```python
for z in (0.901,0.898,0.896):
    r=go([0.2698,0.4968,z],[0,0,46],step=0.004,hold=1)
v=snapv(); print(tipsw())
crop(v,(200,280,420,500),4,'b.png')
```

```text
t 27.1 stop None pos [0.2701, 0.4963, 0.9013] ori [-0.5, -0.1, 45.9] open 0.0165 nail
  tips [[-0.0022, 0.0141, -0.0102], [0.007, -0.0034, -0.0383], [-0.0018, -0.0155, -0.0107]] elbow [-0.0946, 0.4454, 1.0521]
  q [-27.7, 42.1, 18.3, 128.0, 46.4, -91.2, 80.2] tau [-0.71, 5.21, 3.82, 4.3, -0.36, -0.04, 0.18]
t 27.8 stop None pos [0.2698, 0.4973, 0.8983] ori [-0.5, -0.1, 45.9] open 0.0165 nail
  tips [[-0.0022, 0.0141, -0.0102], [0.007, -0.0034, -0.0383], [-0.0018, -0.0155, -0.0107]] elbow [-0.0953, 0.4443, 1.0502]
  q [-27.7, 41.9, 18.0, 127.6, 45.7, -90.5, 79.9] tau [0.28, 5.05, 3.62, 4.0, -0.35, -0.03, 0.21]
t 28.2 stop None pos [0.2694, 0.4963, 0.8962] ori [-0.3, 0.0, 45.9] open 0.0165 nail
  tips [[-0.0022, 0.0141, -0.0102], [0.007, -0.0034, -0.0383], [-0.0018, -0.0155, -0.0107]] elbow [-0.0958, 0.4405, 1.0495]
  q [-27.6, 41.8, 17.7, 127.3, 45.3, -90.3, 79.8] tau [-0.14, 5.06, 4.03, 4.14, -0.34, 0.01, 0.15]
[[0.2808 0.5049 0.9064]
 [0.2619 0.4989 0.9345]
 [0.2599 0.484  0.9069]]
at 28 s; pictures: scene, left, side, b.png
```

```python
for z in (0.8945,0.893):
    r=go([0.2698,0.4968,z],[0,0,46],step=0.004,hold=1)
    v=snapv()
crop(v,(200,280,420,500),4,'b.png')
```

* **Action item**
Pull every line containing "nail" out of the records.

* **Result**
t 27.1 stop None pos [0.2701, 0.4963, 0.9013] ori [-0.5, -0.1, 45.9] open 0.0165 nail
t 27.8 stop None pos [0.2698, 0.4973, 0.8983] ori [-0.5, -0.1, 45.9] open 0.0165 nail
t 28.2 stop None pos [0.2694, 0.4963, 0.8962] ori [-0.3, 0.0, 45.9] open 0.0165 nail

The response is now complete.